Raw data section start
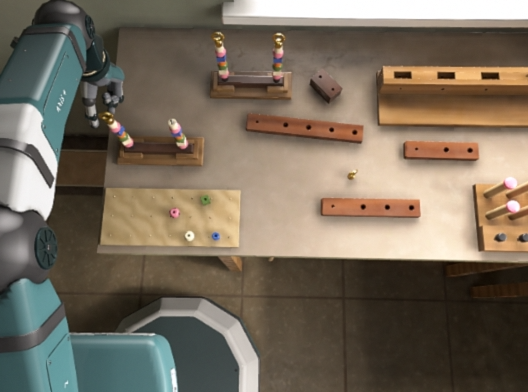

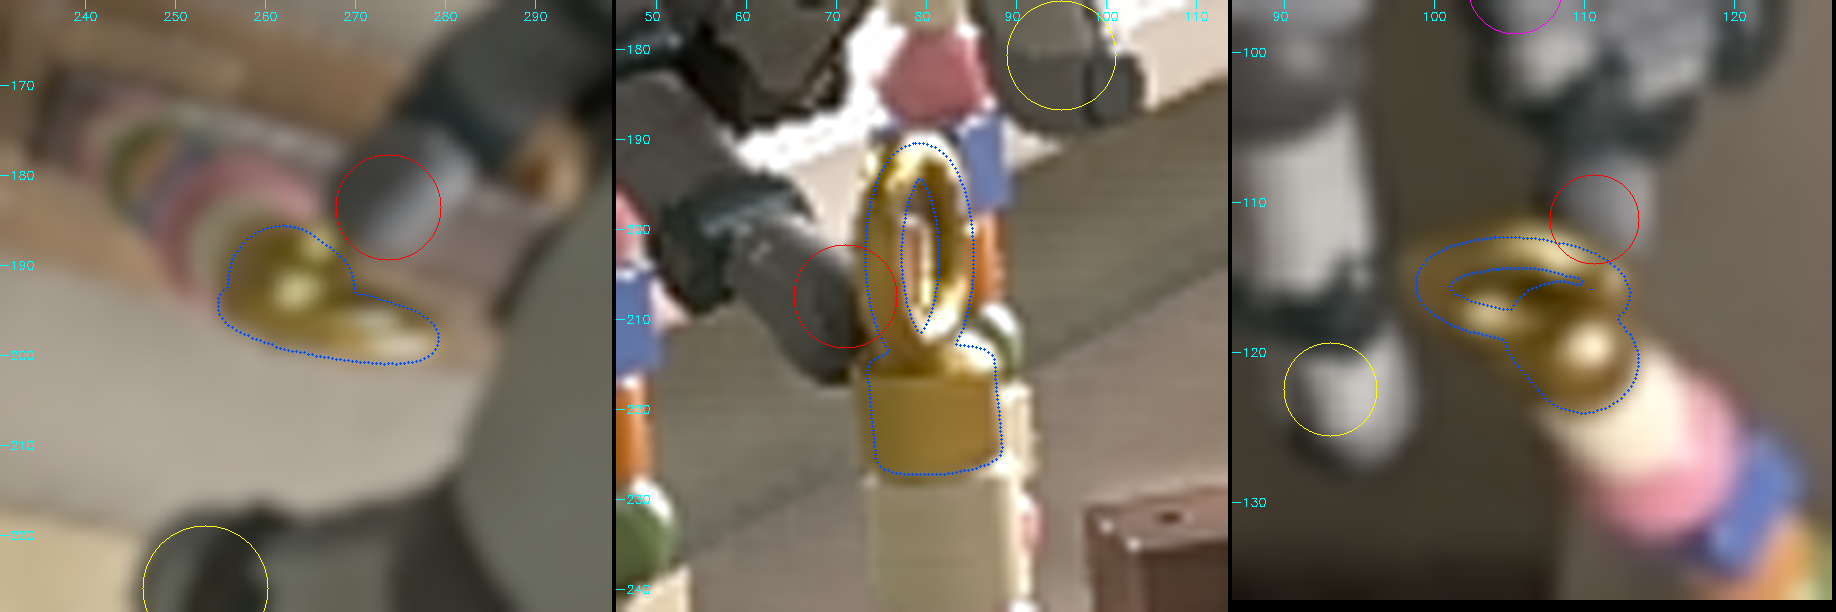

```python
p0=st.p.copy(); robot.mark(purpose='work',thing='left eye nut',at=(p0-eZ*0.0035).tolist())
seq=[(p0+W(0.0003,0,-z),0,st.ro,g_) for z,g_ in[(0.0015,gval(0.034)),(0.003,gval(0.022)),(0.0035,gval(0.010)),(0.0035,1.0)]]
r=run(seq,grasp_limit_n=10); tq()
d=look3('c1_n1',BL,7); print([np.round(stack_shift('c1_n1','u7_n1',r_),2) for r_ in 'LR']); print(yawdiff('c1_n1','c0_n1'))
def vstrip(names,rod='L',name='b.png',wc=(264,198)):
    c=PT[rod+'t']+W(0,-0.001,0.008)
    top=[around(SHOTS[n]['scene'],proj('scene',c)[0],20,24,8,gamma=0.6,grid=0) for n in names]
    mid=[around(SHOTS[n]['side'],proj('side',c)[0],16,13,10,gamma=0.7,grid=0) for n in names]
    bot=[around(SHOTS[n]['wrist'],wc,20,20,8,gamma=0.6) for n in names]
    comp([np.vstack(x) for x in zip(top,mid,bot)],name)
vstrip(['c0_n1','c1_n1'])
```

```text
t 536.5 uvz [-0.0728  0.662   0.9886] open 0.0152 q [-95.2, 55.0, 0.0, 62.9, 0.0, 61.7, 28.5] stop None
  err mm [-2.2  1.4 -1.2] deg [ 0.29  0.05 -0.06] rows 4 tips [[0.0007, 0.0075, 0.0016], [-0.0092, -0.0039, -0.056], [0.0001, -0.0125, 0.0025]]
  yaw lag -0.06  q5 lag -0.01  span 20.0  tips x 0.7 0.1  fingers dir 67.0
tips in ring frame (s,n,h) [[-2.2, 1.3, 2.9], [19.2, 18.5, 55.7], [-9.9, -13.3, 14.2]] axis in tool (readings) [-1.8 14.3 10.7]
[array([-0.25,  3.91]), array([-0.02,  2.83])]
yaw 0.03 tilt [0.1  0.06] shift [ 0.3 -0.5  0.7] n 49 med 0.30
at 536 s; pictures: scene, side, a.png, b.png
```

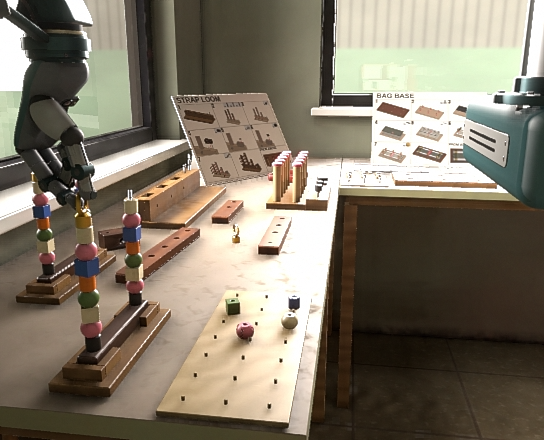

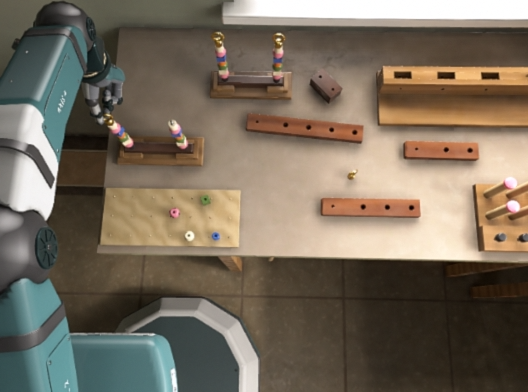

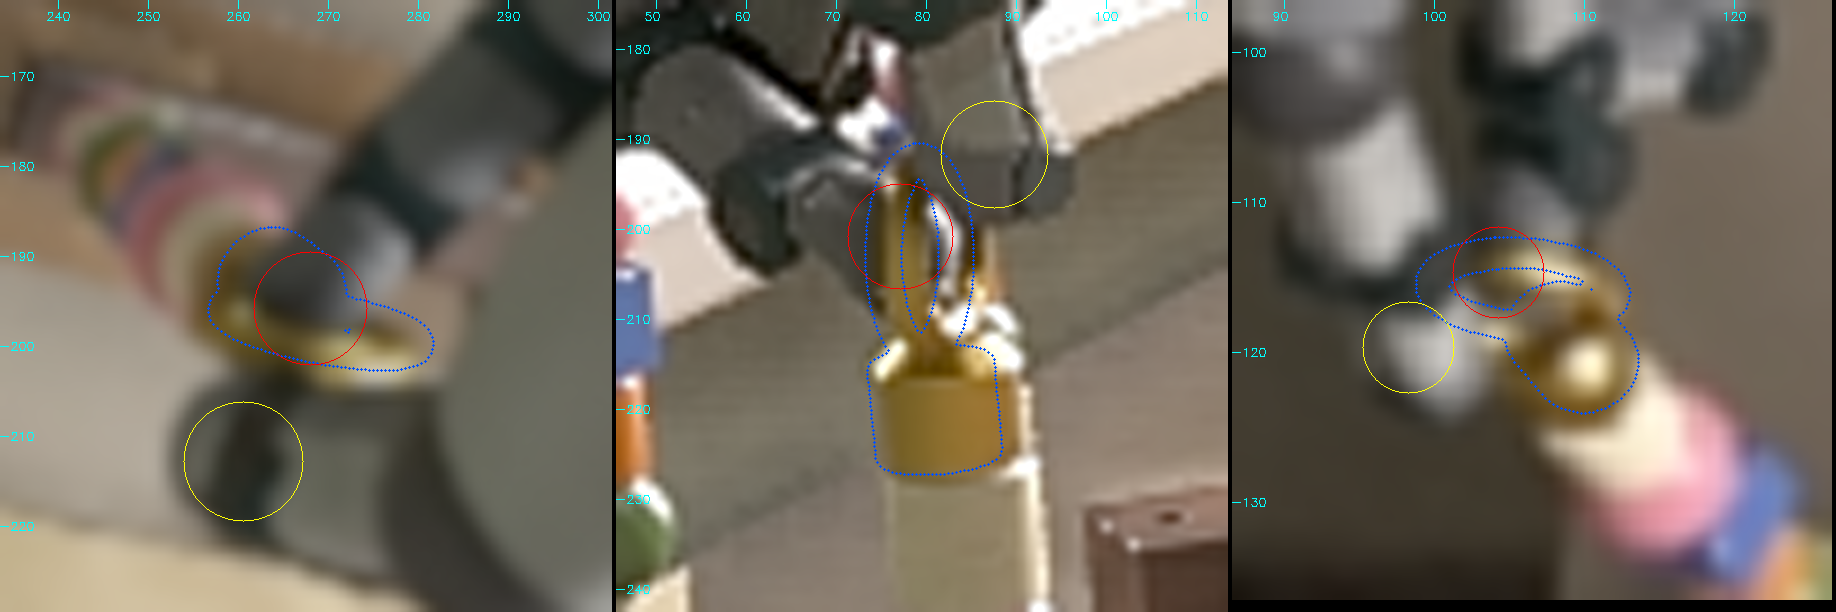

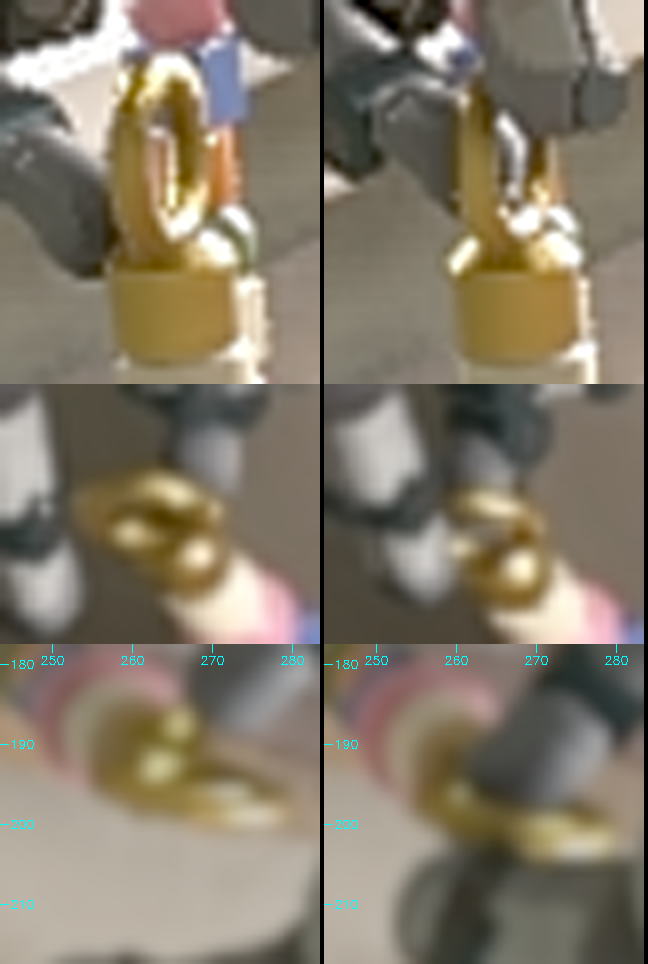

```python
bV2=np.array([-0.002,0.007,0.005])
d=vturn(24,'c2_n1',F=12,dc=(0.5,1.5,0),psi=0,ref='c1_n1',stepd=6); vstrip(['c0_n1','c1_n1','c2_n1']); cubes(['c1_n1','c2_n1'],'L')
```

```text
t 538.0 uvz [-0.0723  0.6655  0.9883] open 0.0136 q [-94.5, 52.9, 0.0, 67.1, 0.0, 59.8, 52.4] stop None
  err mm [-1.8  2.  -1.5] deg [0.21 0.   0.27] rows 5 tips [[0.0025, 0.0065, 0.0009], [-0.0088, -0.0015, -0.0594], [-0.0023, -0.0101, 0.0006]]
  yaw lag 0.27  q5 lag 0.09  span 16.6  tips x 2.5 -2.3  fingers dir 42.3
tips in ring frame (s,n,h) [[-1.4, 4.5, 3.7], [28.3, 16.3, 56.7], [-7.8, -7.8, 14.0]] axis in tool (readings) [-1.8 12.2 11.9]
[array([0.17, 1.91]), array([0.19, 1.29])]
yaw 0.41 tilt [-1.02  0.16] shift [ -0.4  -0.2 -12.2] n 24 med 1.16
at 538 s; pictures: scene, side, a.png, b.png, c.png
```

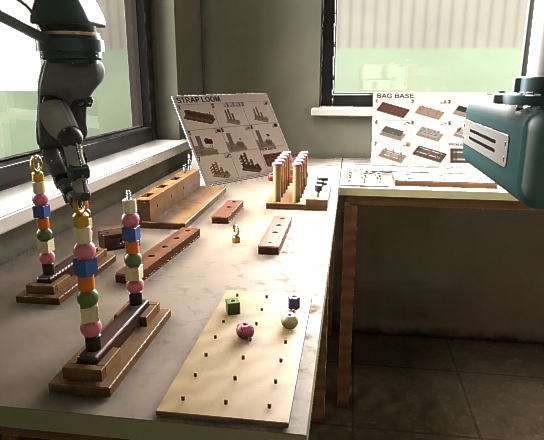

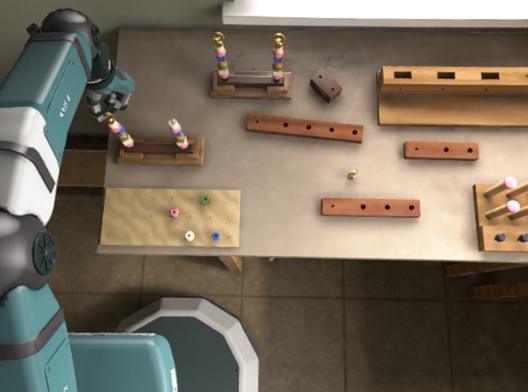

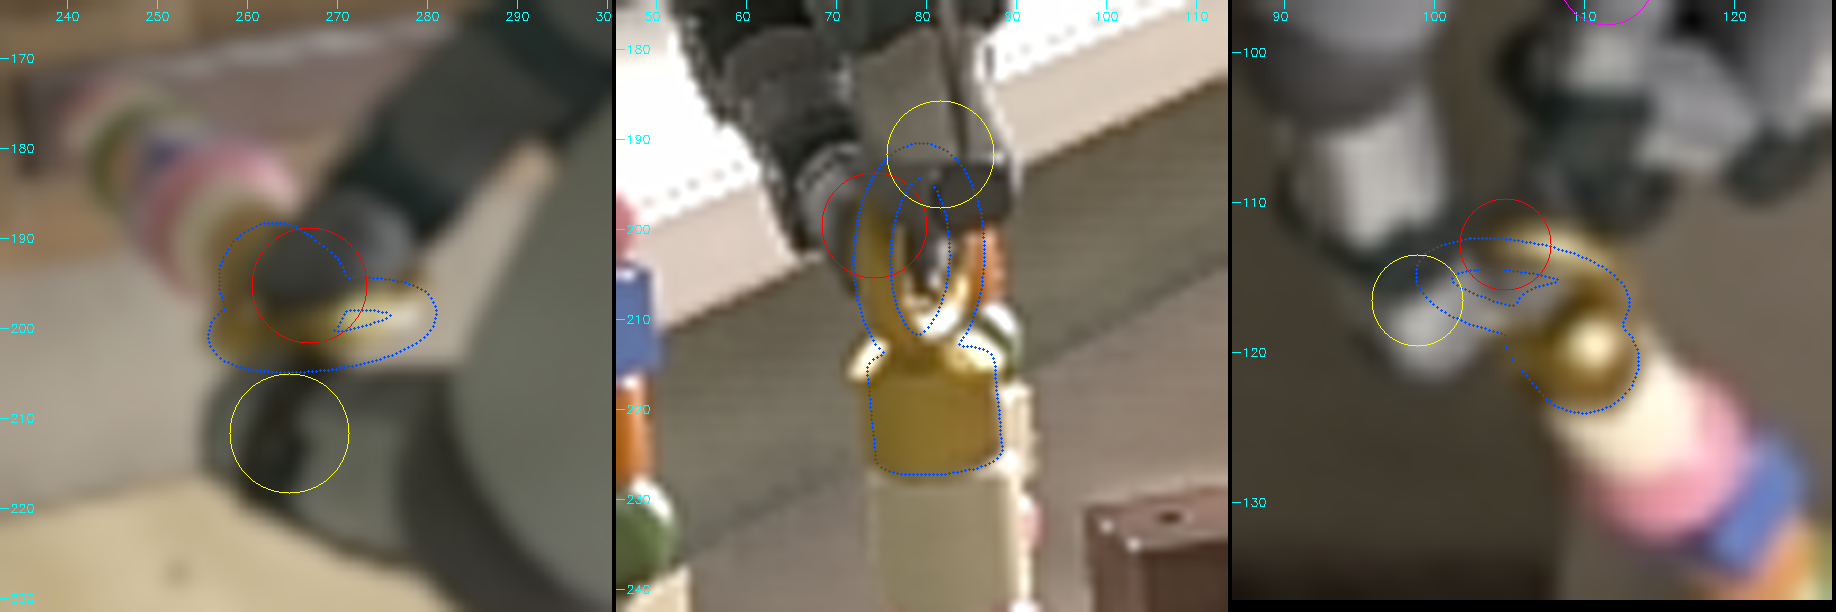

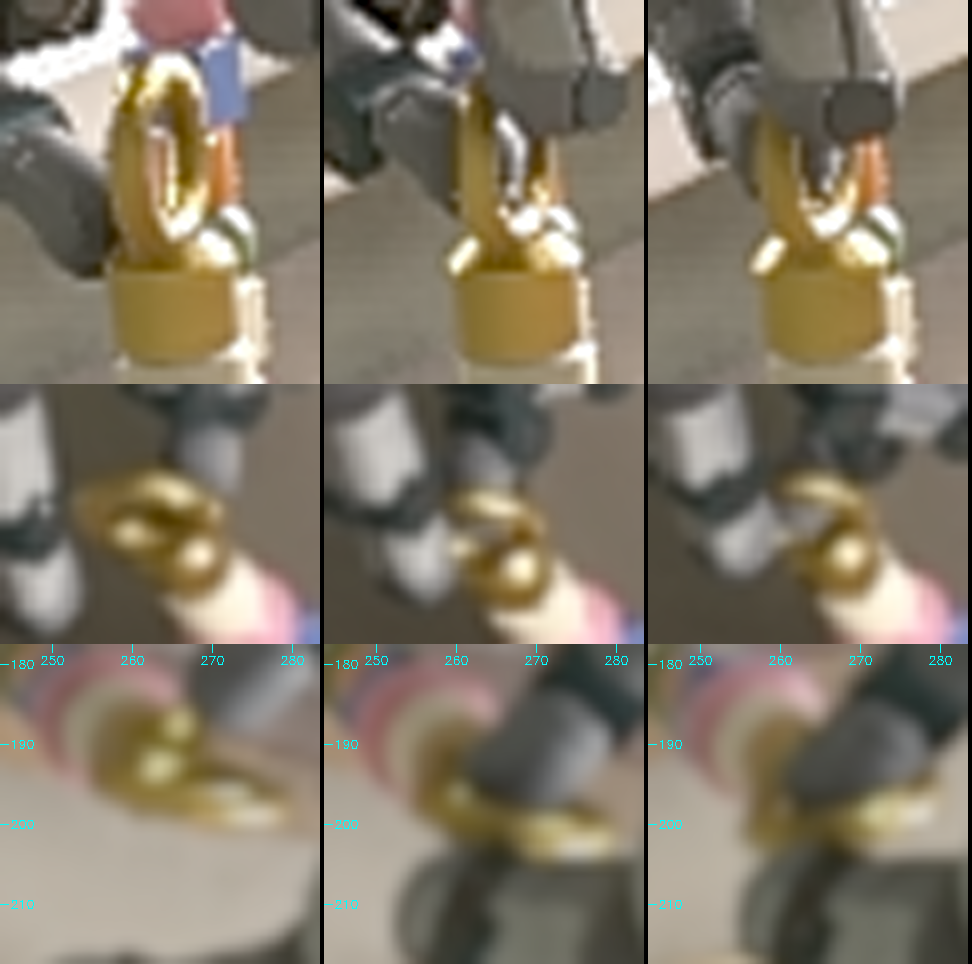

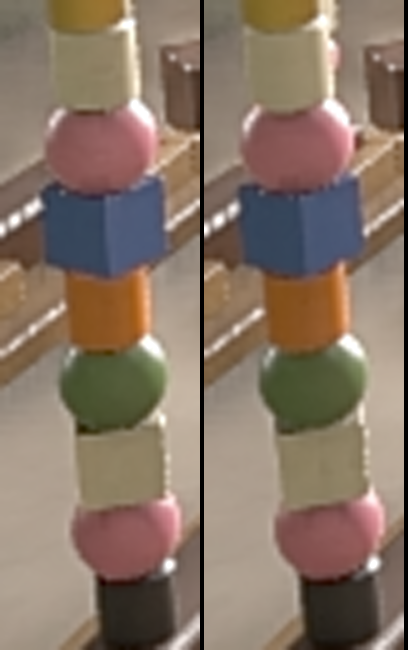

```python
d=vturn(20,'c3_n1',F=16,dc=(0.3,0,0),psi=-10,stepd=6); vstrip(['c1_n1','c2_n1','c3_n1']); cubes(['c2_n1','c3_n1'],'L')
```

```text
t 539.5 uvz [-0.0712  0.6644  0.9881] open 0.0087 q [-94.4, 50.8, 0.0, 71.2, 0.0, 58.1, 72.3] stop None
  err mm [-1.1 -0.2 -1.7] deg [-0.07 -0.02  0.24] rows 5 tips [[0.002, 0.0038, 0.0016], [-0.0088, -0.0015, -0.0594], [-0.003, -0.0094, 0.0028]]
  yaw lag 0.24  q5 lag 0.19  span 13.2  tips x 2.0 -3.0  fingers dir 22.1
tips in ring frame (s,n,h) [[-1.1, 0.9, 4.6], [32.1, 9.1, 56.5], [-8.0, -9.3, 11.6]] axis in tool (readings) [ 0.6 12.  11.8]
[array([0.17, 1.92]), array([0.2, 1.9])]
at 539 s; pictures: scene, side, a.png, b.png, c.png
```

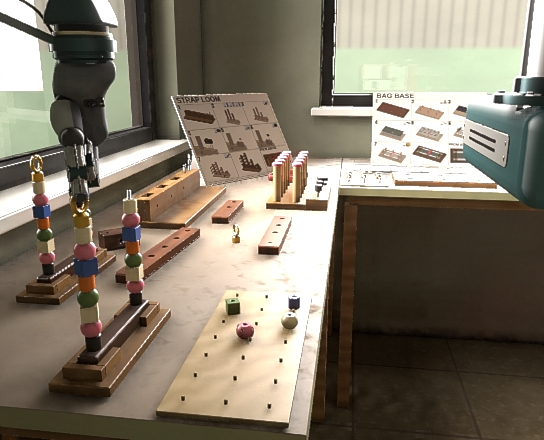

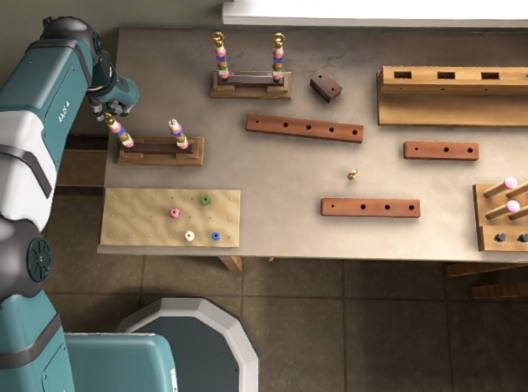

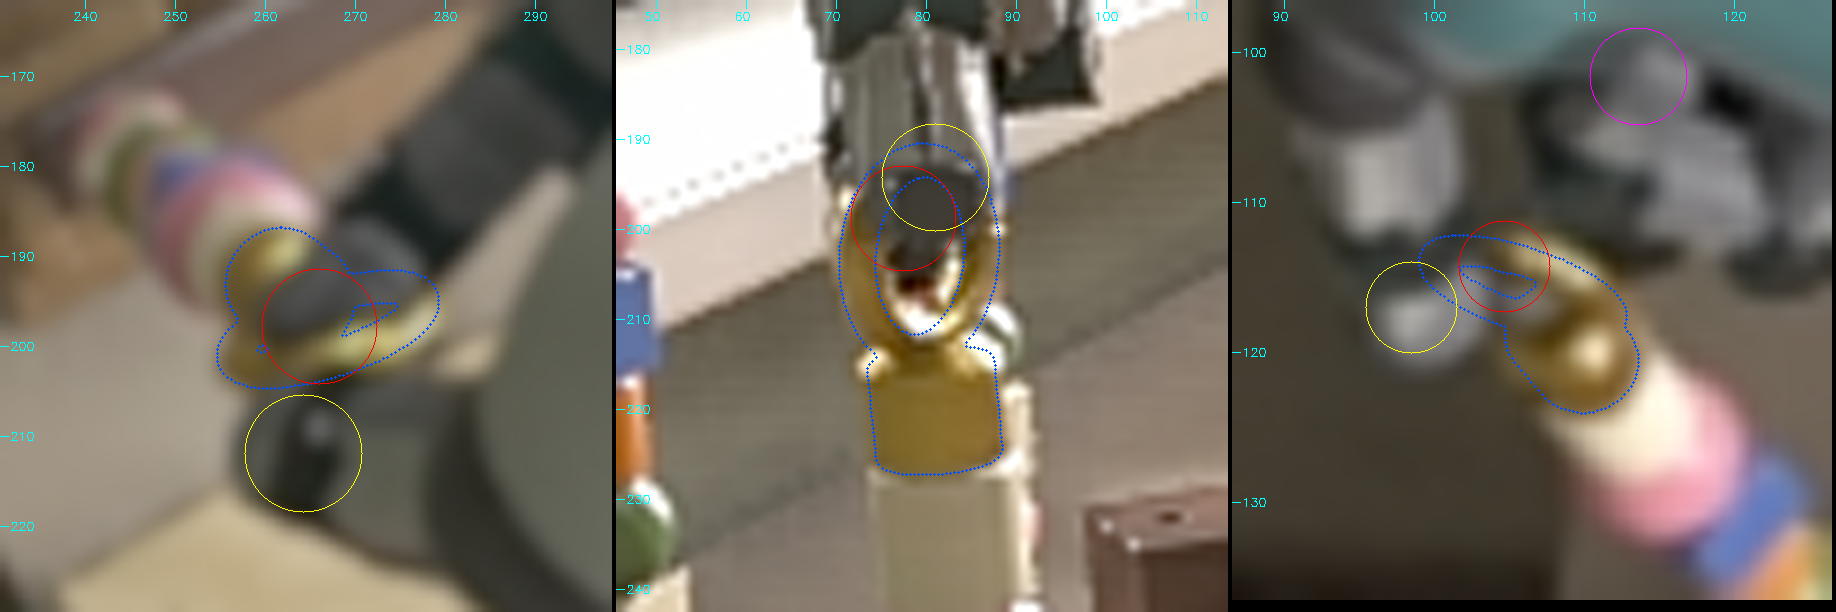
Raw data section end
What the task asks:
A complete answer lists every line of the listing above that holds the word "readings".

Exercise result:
tips in ring frame (s,n,h) [[-2.2, 1.3, 2.9], [19.2, 18.5, 55.7], [-9.9, -13.3, 14.2]] axis in tool (readings) [-1.8 14.3 10.7]
tips in ring frame (s,n,h) [[-1.4, 4.5, 3.7], [28.3, 16.3, 56.7], [-7.8, -7.8, 14.0]] axis in tool (readings) [-1.8 12.2 11.9]
tips in ring frame (s,n,h) [[-1.1, 0.9, 4.6], [32.1, 9.1, 56.5], [-8.0, -9.3, 11.6]] axis in tool (readings) [ 0.6 12.  11.8]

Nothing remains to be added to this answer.